BuenoSucia · 28/08/2022 07:39

I’m so sorry OP, he’s a regular.

me looking for a massage? “Hi!, you were recommended to me by Jane and I’ve got a really sore back and feel stressed and exhausted. How does it all work, how much is it and do you have any availability either Tuesday or Thursday this week?”.

I also wouldn’t send it after midnight…

Cornflakegirll · 28/08/2022 07:45

Baloobear34 · 28/08/2022 07:29

Thanks everyone

I just can’t imagine that he’s done this (or more) before. But then again I would’ve said there’s no way he’d ever contact a sex worker so I’m probably horribly naive.

I don’t think he’ll ever tell me the truth because to admit what he was actually thinking that night and to back track on what he’s already said would look too bad for him now.

I think I need to be clear that unless I have the full truth there’s never any chance of me getting over this

@Snoozley sorry you’re going through this 🙁

You’re right. You absolutely can not rugsweep this. This has to be faced straight on. He will lie, he already has to your face!

I absolutely hate to say this but you will also need STD tests.

Chellabella · 28/08/2022 07:48

If he doesn’t admit that he knows it was a sex worker then this is the bit stopping you from ever moving past it. First he has to be honest otherwise what’s the point.

girlmom21 · 28/08/2022 07:57

He told you if he was serious he'd have deleted it, so that's what he's done previously.

christmas2022 · 28/08/2022 08:18

Bellyups · 28/08/2022 01:16

Also, ‘massage available?’, doesn’t read like someone who has never messaged a sex worker before

I thought the same. How would you know that's what to write?

christmas2022 · 28/08/2022 08:21

girlmom21 · 28/08/2022 07:57

He told you if he was serious he'd have deleted it, so that's what he's done previously.

Oh shit. Yeah.

I'm so sorry op, you do not deserve this at all. What you say about finding out the whole truth about his past and him not being honest is a tricky one as I agree he is unlikely to admit. Could you message the number from his phone again and see if any further info can be found?

The answer is there even though you don't have the evidence. It's harder to leave that way, but I'm not sure what the future looks like if you stay. Especially if he has to go away for work. That wil just be an absolute mind fuck for you xx

Adventurine · 28/08/2022 08:25

Wouldn't you say something like "hi, I'm looking for a back massage asap, do you have availability? If so, can you send me your price list? Thanks!" If I was messaging a masseuse or masseur, I wouldn't ask them "massage available?" That's like messaging a bakery with "bread?"

He's lying.

sangletea · 28/08/2022 09:45

Why were you checking his texts? What else has happened to make you suspicious?

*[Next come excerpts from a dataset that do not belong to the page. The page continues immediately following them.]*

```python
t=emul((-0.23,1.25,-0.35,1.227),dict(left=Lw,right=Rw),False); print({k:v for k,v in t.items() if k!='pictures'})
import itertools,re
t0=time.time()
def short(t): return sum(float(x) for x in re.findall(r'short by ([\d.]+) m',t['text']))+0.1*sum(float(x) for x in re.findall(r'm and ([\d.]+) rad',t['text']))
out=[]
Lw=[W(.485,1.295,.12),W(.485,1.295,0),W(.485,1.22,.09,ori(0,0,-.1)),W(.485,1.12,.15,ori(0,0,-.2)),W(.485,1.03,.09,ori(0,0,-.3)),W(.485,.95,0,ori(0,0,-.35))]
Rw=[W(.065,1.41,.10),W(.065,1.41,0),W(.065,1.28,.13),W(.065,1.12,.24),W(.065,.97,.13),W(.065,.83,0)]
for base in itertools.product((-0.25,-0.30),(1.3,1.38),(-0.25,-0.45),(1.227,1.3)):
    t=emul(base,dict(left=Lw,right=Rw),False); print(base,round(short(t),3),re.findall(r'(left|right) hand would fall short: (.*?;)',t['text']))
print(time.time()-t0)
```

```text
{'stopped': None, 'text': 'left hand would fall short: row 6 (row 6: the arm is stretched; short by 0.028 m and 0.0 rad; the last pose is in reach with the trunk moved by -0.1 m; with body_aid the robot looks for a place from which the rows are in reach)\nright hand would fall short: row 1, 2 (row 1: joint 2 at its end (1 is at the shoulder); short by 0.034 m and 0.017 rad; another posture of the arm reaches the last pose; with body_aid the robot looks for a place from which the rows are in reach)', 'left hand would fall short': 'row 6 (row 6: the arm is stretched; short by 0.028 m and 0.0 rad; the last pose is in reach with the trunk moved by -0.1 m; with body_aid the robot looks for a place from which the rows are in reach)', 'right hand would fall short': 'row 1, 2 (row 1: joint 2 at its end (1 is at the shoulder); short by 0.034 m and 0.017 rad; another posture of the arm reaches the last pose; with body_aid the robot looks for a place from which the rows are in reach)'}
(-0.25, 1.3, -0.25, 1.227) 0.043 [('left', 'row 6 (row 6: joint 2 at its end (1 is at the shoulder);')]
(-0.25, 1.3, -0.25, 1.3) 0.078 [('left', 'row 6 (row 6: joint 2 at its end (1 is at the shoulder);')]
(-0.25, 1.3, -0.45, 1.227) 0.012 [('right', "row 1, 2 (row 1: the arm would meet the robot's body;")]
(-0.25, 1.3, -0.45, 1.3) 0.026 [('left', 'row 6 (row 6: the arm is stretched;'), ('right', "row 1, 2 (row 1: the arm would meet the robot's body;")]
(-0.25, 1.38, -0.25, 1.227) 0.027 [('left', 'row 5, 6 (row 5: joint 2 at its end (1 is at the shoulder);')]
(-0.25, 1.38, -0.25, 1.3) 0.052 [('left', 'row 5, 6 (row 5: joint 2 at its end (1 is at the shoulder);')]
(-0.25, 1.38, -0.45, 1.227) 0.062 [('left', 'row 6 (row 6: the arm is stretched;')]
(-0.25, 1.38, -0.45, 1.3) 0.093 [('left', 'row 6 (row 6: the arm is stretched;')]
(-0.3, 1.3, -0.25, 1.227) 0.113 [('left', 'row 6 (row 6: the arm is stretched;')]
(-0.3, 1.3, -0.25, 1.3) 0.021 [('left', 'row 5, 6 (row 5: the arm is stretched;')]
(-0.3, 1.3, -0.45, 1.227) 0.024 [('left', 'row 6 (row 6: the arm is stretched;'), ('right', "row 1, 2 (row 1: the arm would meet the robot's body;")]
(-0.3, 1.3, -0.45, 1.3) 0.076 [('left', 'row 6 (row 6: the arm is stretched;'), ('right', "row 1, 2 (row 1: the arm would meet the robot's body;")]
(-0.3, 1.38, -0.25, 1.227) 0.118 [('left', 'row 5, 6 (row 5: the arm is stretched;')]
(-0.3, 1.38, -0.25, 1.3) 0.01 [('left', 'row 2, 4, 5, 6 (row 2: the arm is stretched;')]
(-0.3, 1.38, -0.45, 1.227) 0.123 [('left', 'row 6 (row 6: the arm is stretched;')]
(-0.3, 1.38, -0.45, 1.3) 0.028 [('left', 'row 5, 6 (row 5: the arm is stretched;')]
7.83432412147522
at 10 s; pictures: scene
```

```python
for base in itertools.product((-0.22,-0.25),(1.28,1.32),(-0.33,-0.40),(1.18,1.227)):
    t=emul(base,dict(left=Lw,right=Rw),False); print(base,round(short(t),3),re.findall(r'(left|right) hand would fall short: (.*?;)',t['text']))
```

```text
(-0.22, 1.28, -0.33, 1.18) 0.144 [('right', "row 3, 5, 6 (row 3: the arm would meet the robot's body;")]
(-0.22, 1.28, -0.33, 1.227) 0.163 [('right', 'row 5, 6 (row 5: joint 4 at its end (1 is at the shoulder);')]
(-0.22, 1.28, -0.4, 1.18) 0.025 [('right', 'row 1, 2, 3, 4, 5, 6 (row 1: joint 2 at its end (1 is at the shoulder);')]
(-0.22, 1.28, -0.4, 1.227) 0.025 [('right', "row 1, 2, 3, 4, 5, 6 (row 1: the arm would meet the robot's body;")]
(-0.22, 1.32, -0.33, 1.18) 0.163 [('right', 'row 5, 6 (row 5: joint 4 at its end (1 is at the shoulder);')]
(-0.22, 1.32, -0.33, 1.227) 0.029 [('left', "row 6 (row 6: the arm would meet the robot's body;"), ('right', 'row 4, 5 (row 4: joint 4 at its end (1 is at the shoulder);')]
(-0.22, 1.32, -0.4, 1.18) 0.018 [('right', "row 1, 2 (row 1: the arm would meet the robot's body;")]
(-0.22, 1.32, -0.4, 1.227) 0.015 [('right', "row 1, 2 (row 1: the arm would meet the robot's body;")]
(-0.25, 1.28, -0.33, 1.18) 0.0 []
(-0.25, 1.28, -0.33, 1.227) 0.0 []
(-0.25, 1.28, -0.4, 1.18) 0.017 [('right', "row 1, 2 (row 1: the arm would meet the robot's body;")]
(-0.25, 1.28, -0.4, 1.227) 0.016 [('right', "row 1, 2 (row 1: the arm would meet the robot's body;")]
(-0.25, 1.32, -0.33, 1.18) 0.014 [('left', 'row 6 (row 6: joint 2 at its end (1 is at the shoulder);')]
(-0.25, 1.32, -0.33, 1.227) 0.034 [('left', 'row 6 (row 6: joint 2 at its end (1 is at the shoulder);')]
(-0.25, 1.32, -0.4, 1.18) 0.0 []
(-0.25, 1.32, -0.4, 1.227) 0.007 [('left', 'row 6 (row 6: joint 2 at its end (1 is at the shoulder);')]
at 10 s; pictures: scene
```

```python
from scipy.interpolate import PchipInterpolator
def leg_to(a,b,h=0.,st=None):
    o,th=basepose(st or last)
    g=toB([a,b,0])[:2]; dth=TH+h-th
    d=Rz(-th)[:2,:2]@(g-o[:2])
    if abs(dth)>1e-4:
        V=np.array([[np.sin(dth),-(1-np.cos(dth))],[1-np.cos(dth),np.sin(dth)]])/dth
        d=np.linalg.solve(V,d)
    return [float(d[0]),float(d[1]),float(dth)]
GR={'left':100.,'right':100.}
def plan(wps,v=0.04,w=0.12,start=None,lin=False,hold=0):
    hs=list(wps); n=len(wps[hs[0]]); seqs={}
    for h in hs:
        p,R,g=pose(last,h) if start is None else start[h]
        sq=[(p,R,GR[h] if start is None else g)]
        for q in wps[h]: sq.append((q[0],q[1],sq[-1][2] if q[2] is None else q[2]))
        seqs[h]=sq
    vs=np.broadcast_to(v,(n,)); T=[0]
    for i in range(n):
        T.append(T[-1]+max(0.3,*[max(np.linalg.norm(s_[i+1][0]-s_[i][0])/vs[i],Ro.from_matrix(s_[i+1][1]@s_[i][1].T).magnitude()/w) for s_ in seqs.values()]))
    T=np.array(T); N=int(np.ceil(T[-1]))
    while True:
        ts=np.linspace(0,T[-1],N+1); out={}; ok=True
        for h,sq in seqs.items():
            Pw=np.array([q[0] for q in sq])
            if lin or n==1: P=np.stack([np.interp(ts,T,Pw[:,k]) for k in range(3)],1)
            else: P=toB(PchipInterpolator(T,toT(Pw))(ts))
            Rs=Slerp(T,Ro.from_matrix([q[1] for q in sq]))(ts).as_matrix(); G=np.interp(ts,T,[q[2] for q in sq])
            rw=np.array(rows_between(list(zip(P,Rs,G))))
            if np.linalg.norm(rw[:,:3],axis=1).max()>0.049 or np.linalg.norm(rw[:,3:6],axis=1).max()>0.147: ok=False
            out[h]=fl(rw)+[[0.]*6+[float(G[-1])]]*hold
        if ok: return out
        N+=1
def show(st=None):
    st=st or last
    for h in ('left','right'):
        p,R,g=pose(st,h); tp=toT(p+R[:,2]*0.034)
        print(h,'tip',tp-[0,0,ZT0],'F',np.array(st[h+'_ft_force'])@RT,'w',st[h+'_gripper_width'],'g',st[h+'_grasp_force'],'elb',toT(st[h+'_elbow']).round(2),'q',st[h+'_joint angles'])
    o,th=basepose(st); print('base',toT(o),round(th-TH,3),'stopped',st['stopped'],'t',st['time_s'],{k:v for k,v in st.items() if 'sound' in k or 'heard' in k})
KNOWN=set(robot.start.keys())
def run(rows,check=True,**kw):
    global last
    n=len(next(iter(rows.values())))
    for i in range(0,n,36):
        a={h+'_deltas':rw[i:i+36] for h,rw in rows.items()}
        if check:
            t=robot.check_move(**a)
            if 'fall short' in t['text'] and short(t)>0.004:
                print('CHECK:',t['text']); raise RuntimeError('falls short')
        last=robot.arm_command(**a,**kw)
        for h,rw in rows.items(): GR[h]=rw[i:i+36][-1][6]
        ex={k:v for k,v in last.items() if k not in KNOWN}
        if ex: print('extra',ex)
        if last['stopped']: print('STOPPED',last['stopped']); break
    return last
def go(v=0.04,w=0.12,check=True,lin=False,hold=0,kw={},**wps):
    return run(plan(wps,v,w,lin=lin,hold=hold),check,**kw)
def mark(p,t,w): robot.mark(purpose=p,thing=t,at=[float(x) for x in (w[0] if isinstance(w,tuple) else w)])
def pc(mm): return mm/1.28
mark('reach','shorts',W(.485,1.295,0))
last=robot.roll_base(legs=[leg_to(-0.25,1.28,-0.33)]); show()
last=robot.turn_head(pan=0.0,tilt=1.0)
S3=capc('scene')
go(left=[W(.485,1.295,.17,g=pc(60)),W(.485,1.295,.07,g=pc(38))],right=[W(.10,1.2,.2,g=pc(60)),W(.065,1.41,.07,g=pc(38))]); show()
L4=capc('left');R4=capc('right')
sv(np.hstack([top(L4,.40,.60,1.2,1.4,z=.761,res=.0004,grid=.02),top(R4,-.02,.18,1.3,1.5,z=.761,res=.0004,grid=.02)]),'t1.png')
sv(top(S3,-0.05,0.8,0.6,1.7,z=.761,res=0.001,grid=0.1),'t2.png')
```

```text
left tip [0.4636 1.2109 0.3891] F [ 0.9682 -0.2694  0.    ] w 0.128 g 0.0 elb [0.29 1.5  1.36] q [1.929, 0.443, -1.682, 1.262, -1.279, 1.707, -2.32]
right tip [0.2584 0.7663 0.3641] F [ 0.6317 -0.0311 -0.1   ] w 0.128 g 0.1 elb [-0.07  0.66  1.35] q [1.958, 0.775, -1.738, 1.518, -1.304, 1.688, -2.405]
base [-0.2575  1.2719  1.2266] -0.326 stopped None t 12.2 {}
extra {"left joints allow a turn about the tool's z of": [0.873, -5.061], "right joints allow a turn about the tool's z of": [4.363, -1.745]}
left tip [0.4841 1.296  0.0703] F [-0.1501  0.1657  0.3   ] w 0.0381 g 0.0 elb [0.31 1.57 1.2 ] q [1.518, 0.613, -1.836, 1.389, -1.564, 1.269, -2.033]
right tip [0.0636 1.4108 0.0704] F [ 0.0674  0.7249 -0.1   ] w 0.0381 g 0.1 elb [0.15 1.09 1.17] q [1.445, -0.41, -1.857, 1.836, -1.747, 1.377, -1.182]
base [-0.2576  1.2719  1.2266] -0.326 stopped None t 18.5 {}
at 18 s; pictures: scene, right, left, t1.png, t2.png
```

Baloobear34 · 28/08/2022 09:57

I checked his phone as we were in the process of trying to buy a house and I wanted to look at the brochure for one and the estate agent had text it to Husband’s phone. We were watching tele and he had fallen asleep on the sofa beside me.

I had never given much thought to the wording of his message suggesting it wasn’t his first time sending a message like this. Struggling to get my head round that.

Thanks for taking the time to reply. I just can’t talk to anyone about this in real life.